Prior to settlement, the planktonic larvae have the potential for two different dispersal patterns dependent on their size and growth rate phenotypes. Typically, larger, faster-growing individuals occupy benthic environments at depths of up to 10 meters and do not travel far from their hatch site; conversely, smaller, slow-growing individuals live closer to the surface of the water and have the potential to disperse over long distances. This bifurcated pattern of retention and dispersal is likely an adaptation to balance the risks and rewards of both strategies, where dispersal brings the opportunity to monopolize potential resources but also higher risk of predation, while staying close to the hatch site ensures a secure habitat but with more competition from conspecifics.

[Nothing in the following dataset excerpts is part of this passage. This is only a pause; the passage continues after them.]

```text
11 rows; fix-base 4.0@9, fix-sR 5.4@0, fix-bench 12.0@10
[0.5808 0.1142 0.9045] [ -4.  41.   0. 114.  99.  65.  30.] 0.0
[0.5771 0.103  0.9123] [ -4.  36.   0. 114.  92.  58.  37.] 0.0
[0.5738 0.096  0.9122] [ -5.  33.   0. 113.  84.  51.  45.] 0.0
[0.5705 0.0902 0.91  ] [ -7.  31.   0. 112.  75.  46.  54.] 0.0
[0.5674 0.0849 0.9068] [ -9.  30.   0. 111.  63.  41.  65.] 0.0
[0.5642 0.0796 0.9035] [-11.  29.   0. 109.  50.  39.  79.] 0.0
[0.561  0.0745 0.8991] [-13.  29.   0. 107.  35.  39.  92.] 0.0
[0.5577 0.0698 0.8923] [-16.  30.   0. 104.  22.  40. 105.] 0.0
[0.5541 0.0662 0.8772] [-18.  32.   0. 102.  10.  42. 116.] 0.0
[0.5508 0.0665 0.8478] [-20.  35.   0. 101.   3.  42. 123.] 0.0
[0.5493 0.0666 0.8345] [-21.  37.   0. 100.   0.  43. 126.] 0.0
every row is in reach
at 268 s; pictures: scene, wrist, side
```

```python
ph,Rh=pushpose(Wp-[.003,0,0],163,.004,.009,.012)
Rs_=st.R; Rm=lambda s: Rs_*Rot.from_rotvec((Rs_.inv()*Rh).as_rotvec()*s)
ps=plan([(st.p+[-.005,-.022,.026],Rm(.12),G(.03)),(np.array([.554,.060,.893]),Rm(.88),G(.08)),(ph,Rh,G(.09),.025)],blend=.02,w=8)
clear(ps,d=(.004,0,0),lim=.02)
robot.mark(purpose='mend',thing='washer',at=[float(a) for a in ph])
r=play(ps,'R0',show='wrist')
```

When selecting a habitat in which to settle, young southern hulafish are drawn to habitats already home to adult conspecifics. This propensity to shoal seems to be an adaptive trait as it encourages settlement in areas where adult survival and longevity is likely. In the absence of adult conspecifics, T. caudimaculatus juveniles are more likely to settle in areas of dense macroalgae growth than on their more typical rocky reefs, a decision that ultimately leads to high mortality rates as such habitats provide effective camouflage for their predators.